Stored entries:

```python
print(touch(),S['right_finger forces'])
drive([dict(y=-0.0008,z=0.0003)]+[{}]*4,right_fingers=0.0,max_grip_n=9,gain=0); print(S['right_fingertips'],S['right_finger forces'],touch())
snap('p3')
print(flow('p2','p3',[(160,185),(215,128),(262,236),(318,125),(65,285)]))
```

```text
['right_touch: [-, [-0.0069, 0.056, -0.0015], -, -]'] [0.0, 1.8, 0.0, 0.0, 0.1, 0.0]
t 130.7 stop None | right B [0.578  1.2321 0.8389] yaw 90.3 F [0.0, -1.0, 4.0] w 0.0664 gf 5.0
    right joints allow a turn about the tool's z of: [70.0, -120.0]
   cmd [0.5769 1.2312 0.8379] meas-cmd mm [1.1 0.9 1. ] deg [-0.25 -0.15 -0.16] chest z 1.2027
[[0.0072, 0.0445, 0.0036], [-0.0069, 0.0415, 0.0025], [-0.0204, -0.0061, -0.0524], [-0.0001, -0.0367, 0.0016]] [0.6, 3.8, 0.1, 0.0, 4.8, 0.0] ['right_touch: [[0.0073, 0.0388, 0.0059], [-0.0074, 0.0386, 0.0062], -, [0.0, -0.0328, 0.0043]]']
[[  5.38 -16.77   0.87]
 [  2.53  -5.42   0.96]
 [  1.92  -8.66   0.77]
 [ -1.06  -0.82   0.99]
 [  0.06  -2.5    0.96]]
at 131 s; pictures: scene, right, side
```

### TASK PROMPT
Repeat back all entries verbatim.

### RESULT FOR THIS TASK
```python
print(touch(),S['right_finger forces'])
drive([dict(y=-0.0008,z=0.0003)]+[{}]*4,right_fingers=0.0,max_grip_n=9,gain=0); print(S['right_fingertips'],S['right_finger forces'],touch())
snap('p3')
print(flow('p2','p3',[(160,185),(215,128),(262,236),(318,125),(65,285)]))
```

```text
['right_touch: [-, [-0.0069, 0.056, -0.0015], -, -]'] [0.0, 1.8, 0.0, 0.0, 0.1, 0.0]
t 130.7 stop None | right B [0.578  1.2321 0.8389] yaw 90.3 F [0.0, -1.0, 4.0] w 0.0664 gf 5.0
    right joints allow a turn about the tool's z of: [70.0, -120.0]
   cmd [0.5769 1.2312 0.8379] meas-cmd mm [1.1 0.9 1. ] deg [-0.25 -0.15 -0.16] chest z 1.2027
[[0.0072, 0.0445, 0.0036], [-0.0069, 0.0415, 0.0025], [-0.0204, -0.0061, -0.0524], [-0.0001, -0.0367, 0.0016]] [0.6, 3.8, 0.1, 0.0, 4.8, 0.0] ['right_touch: [[0.0073, 0.0388, 0.0059], [-0.0074, 0.0386, 0.0062], -, [0.0, -0.0328, 0.0043]]']
[[  5.38 -16.77   0.87]
 [  2.53  -5.42   0.96]
 [  1.92  -8.66   0.77]
 [ -1.06  -0.82   0.99]
 [  0.06  -2.5    0.96]]
at 131 s; pictures: scene, right, side
```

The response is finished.